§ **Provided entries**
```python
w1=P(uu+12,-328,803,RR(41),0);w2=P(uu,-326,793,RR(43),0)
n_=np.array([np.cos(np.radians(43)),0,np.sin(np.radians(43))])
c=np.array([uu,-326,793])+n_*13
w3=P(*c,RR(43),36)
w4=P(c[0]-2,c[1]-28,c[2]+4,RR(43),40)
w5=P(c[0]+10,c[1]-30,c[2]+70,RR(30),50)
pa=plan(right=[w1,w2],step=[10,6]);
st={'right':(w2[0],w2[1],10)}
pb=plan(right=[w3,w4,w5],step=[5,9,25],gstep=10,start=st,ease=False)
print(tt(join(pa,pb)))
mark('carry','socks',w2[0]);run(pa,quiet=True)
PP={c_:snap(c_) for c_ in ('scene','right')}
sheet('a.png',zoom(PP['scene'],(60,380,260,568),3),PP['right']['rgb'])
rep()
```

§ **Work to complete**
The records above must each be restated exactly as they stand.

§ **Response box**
```python
w1=P(uu+12,-328,803,RR(41),0);w2=P(uu,-326,793,RR(43),0)
n_=np.array([np.cos(np.radians(43)),0,np.sin(np.radians(43))])
c=np.array([uu,-326,793])+n_*13
w3=P(*c,RR(43),36)
w4=P(c[0]-2,c[1]-28,c[2]+4,RR(43),40)
w5=P(c[0]+10,c[1]-30,c[2]+70,RR(30),50)
pa=plan(right=[w1,w2],step=[10,6]);
st={'right':(w2[0],w2[1],10)}
pb=plan(right=[w3,w4,w5],step=[5,9,25],gstep=10,start=st,ease=False)
print(tt(join(pa,pb)))
mark('carry','socks',w2[0]);run(pa,quiet=True)
PP={c_:snap(c_) for c_ in ('scene','right')}
sheet('a.png',zoom(PP['scene'],(60,380,260,568),3),PP['right']['rgb'])
rep()
```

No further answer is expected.